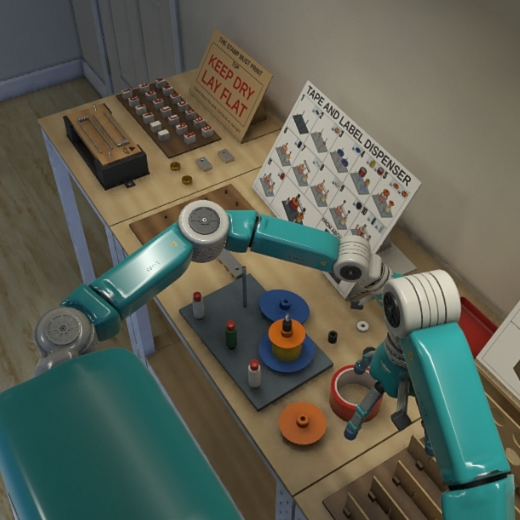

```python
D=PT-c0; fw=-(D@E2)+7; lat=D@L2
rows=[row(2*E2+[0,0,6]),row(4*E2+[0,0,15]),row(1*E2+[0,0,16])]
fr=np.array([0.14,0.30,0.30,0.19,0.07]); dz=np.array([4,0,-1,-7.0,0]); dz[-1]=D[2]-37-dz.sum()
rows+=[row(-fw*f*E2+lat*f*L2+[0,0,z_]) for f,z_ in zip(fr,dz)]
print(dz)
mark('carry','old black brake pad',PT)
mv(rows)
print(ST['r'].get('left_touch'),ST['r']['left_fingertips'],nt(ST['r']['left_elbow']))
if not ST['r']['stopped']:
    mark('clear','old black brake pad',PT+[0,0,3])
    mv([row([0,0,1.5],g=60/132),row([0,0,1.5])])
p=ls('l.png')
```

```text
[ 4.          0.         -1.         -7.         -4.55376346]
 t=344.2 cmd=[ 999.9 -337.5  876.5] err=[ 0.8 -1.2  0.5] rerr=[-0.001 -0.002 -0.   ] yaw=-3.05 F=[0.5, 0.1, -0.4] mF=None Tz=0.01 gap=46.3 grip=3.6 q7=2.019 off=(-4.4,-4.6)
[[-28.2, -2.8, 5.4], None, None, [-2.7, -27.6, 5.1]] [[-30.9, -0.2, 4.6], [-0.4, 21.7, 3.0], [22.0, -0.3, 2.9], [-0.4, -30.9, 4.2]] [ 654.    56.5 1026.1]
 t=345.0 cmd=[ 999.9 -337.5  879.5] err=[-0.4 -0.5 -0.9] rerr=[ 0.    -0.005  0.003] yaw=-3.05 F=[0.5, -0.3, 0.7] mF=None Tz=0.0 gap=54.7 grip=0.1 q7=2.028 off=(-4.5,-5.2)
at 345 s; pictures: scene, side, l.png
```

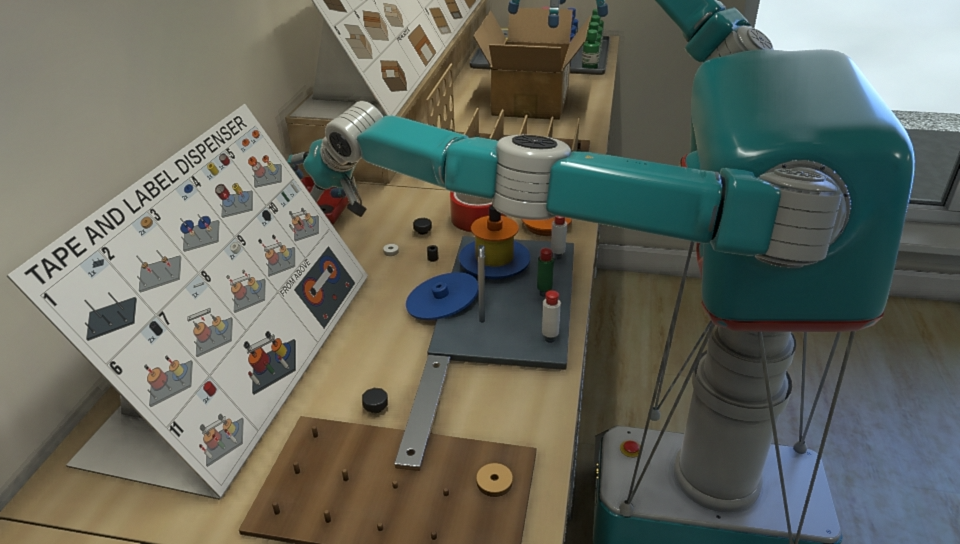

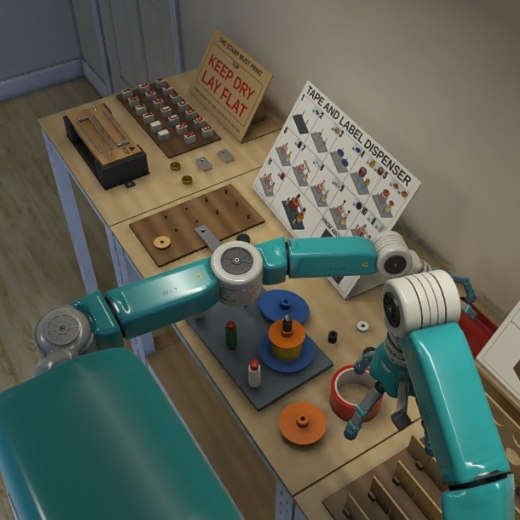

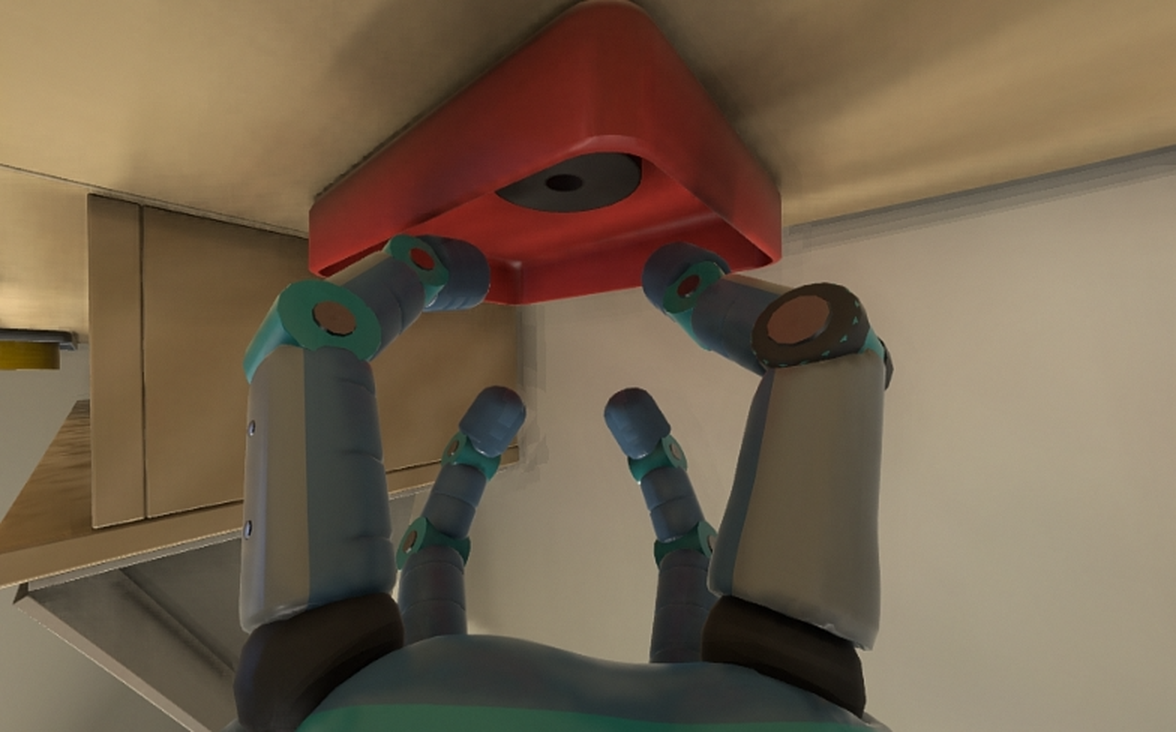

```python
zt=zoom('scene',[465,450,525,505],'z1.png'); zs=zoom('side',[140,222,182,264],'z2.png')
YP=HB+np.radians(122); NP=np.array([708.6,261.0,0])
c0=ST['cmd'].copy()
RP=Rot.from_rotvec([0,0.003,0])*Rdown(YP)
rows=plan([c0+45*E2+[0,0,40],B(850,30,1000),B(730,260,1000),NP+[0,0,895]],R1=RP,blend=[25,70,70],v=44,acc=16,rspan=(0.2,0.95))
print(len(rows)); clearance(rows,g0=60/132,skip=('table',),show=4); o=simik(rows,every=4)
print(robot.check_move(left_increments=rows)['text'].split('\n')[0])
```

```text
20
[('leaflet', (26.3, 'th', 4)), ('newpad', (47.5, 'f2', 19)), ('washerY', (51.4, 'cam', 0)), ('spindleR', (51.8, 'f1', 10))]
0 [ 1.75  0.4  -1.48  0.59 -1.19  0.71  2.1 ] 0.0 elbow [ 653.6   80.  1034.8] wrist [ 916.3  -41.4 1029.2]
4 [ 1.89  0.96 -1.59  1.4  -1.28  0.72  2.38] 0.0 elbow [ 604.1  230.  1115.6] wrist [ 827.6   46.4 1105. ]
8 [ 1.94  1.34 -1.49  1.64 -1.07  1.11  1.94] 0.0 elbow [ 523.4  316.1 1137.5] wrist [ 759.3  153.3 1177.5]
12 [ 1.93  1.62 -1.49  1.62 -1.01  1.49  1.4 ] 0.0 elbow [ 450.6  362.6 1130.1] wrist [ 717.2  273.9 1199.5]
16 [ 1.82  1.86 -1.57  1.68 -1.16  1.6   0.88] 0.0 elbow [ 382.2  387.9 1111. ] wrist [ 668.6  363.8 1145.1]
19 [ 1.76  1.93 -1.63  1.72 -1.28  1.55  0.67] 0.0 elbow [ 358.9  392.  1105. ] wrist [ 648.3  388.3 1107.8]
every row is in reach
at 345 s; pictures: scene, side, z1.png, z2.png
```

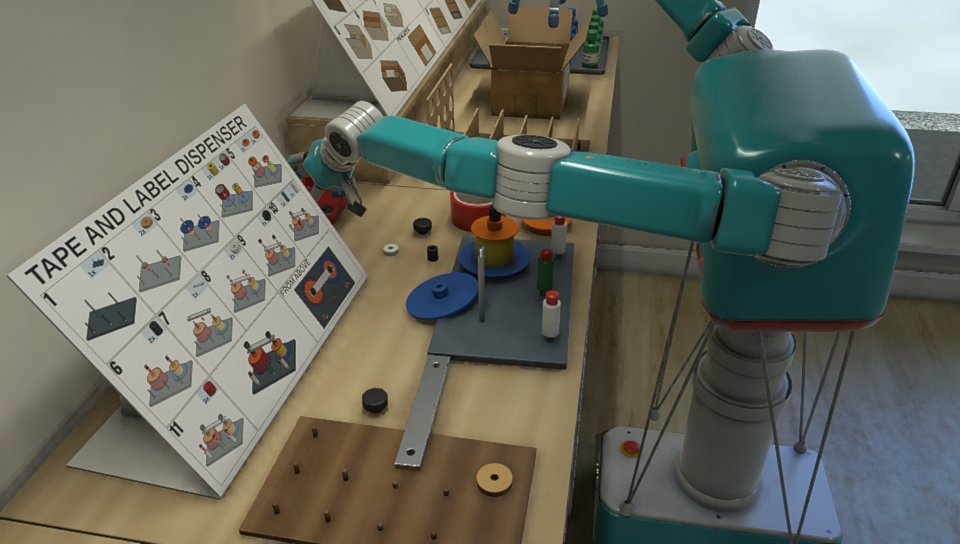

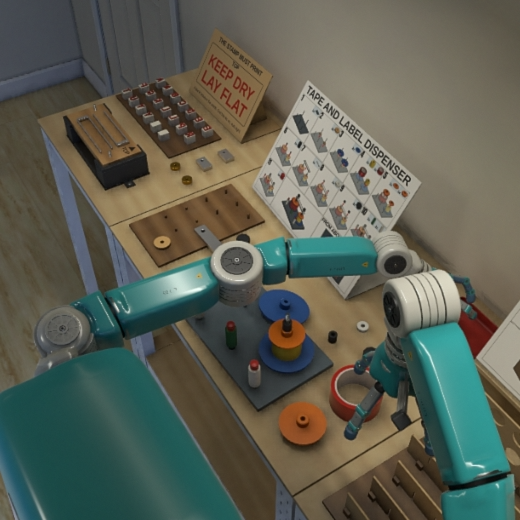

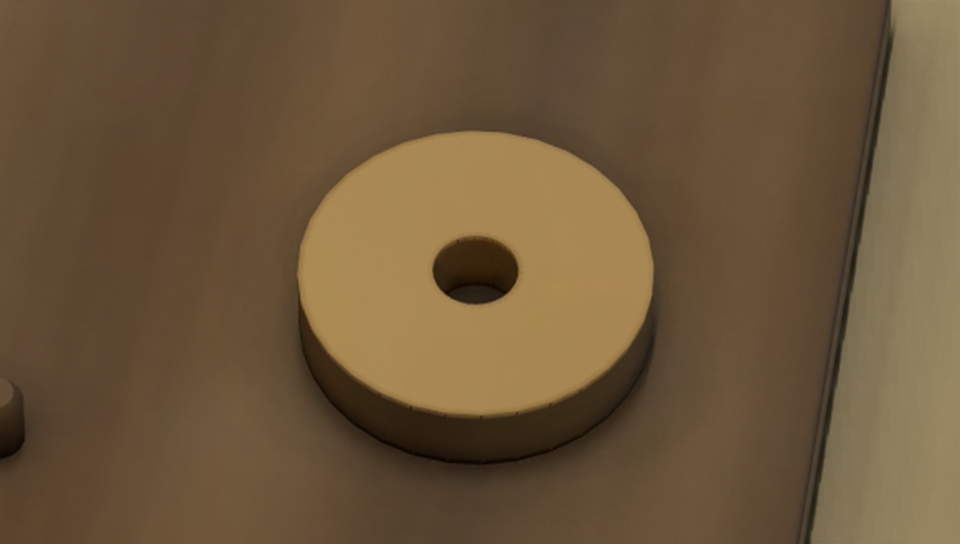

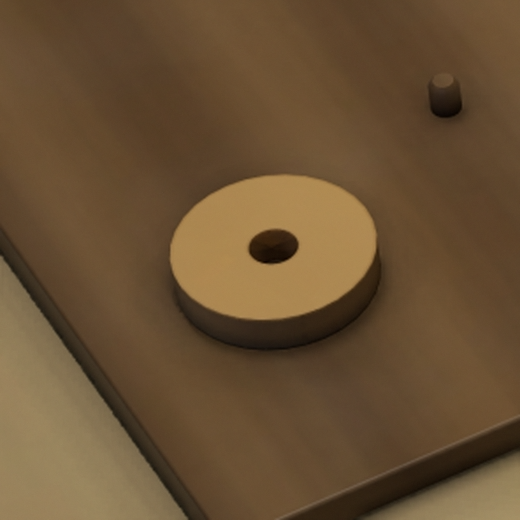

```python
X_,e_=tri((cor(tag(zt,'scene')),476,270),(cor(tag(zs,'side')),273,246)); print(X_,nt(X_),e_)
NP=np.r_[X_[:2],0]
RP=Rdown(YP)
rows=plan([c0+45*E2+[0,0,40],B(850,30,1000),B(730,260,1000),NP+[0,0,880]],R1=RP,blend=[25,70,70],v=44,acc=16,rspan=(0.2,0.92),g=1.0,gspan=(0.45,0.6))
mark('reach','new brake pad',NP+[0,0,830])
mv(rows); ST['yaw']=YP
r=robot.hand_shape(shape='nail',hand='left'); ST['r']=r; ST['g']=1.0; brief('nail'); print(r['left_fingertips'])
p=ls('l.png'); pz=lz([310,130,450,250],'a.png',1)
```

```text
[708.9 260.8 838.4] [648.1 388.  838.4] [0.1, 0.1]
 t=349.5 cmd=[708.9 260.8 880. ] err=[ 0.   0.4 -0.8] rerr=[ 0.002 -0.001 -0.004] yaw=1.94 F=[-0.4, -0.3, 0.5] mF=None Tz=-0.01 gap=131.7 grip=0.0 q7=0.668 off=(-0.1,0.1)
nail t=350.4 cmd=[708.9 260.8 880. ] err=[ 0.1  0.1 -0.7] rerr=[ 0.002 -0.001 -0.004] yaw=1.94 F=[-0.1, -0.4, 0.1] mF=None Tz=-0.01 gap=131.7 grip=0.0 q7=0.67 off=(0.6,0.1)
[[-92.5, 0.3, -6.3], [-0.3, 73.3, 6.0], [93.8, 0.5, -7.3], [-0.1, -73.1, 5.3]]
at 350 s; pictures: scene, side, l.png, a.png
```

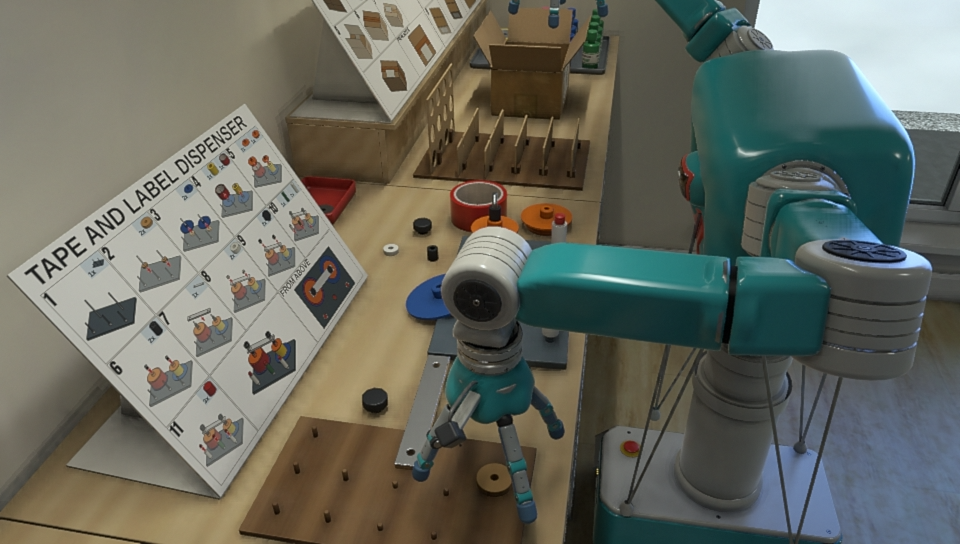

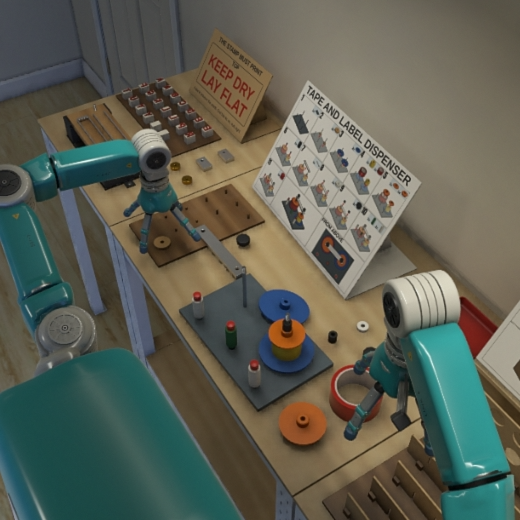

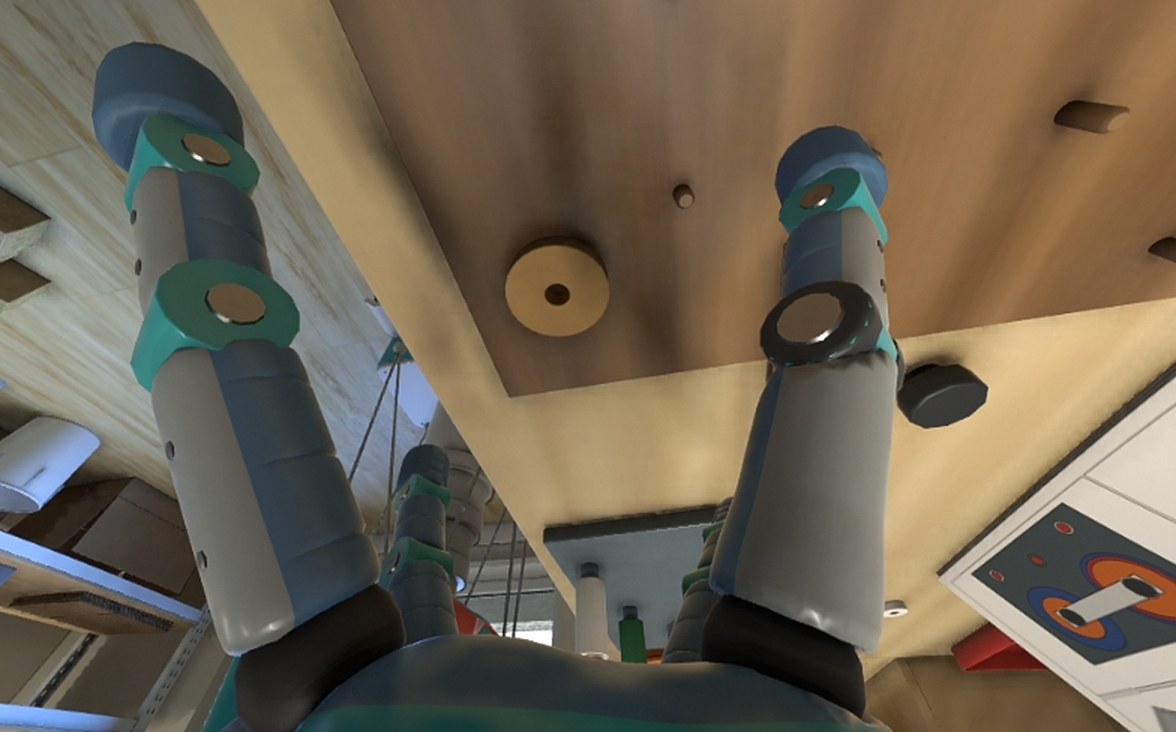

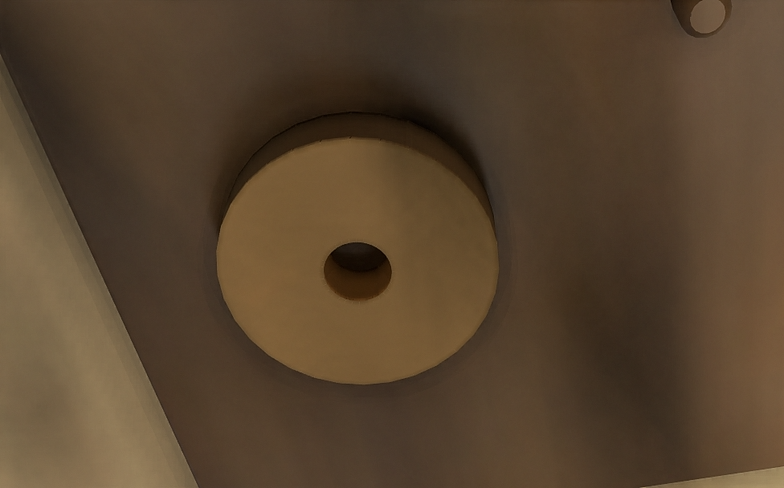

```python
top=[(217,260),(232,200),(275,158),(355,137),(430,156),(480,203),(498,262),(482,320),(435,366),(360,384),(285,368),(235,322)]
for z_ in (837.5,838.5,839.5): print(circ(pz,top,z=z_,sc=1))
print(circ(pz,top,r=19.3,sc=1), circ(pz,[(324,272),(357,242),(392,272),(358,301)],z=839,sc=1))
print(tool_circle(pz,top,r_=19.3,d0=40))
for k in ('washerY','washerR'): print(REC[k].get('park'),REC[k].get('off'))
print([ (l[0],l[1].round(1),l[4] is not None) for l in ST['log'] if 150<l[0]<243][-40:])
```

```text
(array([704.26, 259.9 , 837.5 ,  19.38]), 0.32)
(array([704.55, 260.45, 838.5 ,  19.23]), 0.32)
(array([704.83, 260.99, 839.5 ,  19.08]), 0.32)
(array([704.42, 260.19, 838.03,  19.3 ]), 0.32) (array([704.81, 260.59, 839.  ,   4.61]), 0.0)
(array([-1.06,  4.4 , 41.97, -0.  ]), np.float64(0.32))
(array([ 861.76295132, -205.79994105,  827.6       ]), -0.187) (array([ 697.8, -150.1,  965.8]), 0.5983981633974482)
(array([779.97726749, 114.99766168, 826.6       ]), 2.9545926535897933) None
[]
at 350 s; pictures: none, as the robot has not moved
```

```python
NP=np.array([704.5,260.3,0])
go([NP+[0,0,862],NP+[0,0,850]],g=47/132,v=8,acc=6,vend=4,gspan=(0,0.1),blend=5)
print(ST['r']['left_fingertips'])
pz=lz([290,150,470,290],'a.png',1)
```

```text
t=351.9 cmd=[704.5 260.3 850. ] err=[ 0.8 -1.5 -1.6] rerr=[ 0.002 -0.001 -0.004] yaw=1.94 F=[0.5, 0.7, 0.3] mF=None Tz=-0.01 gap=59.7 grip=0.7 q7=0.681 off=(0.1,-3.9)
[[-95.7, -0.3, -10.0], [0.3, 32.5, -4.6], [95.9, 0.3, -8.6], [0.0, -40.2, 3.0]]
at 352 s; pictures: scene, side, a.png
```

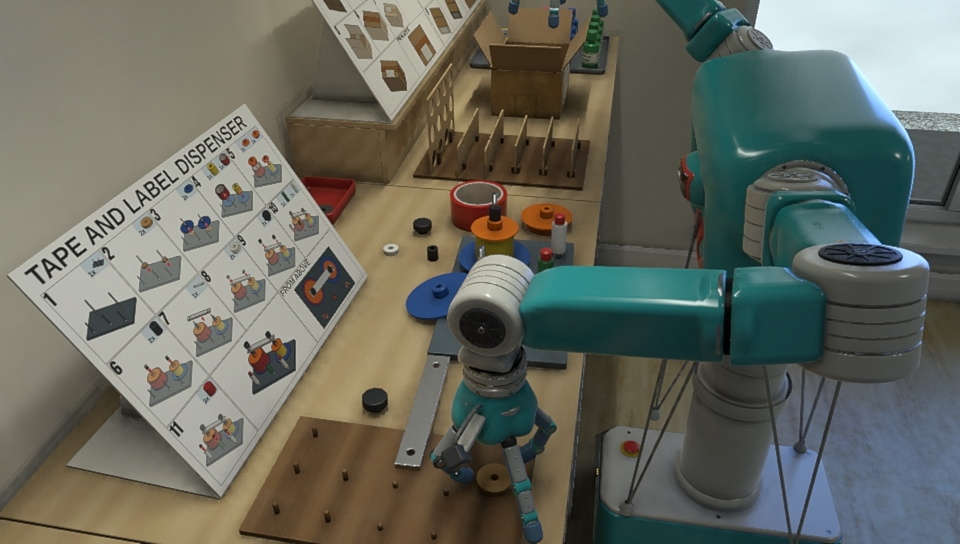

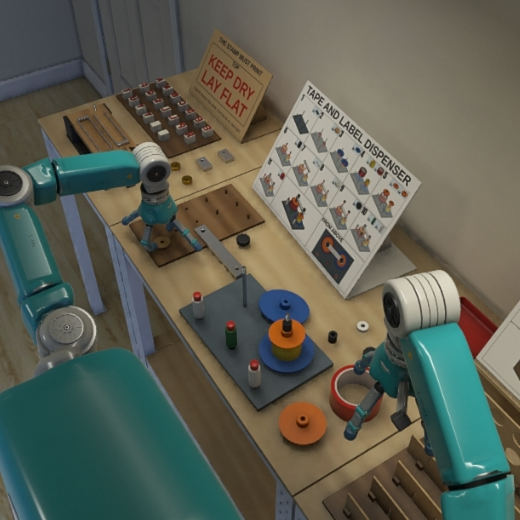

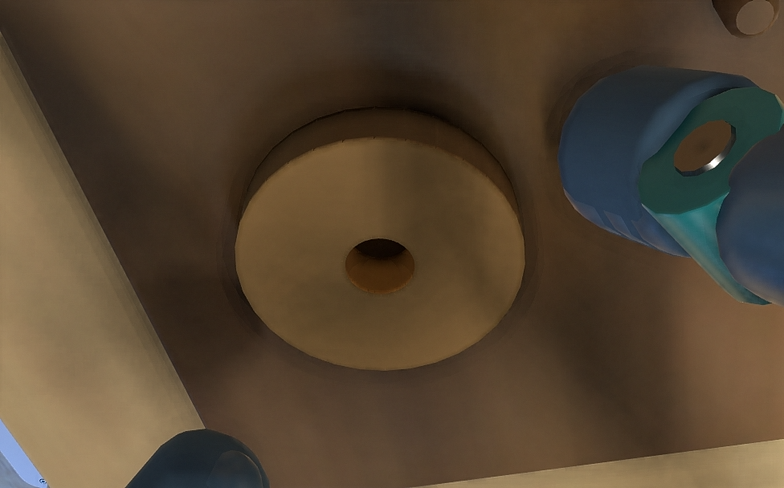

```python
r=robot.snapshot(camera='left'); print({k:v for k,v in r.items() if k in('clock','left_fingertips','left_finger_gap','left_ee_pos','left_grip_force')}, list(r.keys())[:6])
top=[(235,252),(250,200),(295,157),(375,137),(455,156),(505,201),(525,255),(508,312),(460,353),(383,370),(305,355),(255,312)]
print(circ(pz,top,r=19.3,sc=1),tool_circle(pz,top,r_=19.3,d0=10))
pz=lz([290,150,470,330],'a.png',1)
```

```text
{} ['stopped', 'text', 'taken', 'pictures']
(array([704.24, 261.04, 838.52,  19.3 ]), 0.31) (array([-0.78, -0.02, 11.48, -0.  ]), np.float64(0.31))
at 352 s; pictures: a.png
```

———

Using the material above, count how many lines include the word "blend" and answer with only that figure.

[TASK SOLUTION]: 3